1 colher de sopa açafrão em pó

Preparo: Existem muitas receitas que sugerem picar os frutos secos, eu deixei-os inteiros, pois quando cortar em cada fatia fica muito mais bonito; mas, também no sabor gosto de sentir os frutos secos, distinguir as amêndoas de nozes etc. e, quando elas estão picadas fica um sabor mais homogêneo. Fique à vontade na escolha de como vai deixar as nozes na receita, depende muito do seu gosto pessoal.

Coloque o mel em uma panela e aqueça em fogo bem baixo. Enquanto isso, coloque as amêndoas, nozes, pinolis, avelãs, frutas cristalizadas e chocolate amargo picado em uma tigela grande. Adicione o mel bem quente e misture com uma colher. Adicione a farinha aos poucos, misturando com uma colher até que a farinha esteja completamente incorporada. Cubra a massa do pangiallo com um pano limpo e deixe descansar por 2 horas. Pegue a massa e, com as mãos levemente untadas com óleo, despeje-a sobre uma tábua de cozinha ou, se você não tiver uma, em cima de uma superfície de trabalho e aperte bem a massa, para compactar bem.  Com isso feito, vc pode fazer um pangialo maior ou dividir em dois – no caso de dividir, lembre-se de compactar bem cada parte da massa, deixe-a redonda no formato semiesférico.
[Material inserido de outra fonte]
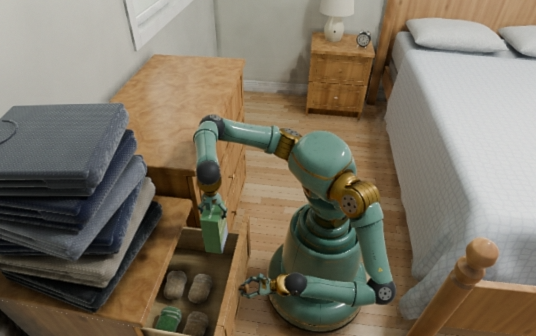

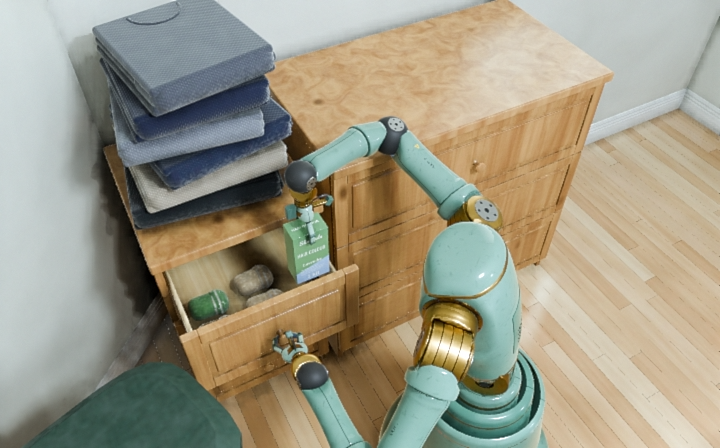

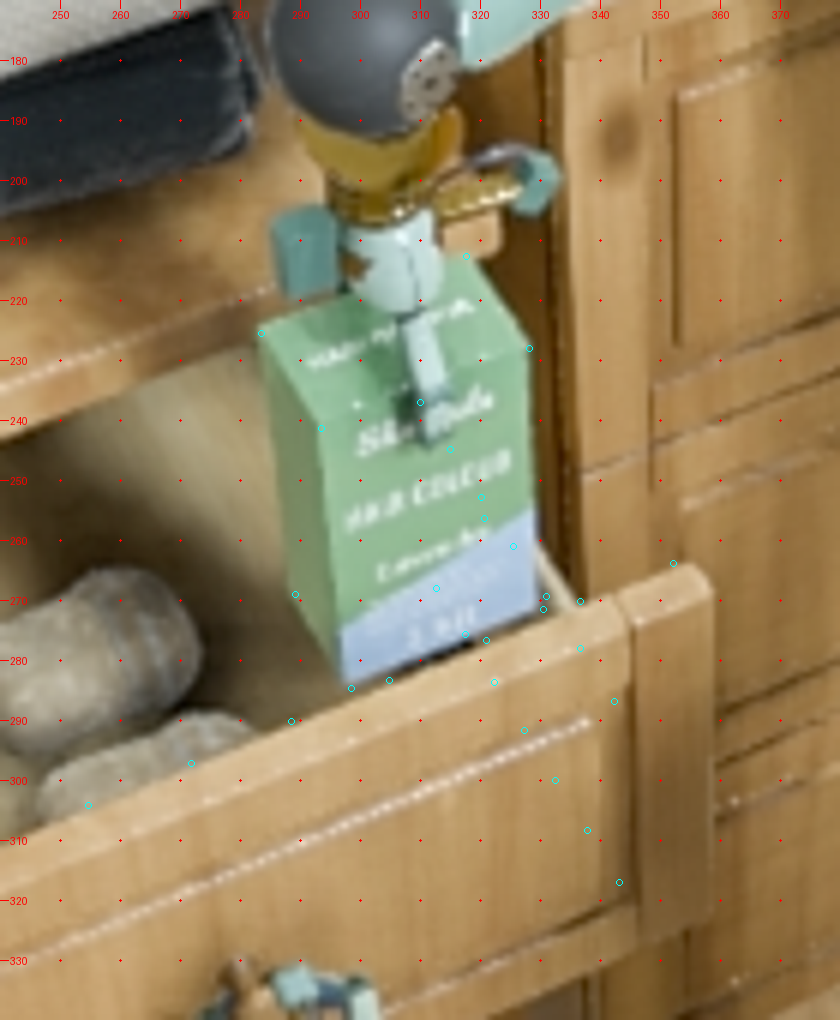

Coloque os pães em uma assadeira forrada com papel manteiga – se não tiver unte a assadeira com um pouco de manteiga e farinha.  Reserve.  Em uma panela pequena prepare a cobertura: junte a farinha, mel, água e açafrão, misture em fogo baixo por alguns segundos, deve virar uma massa amarela. Espalhe a massa na superfície do pangiallo e leve ao forno a 180° por cerca de 35/40 minutos, se notar que escurece imediatamente, abaixe o fogo para 160°.  Quando o pangiallo estiver cozido e dourado, deixe esfriar e depois embrulhe-o em filme plástico ou em um pano de prato limpo. Deixe o pangiallo romano descansar por pelo menos 2 dias antes de comê-lo. Quanto mais tempo ele descansar, melhor.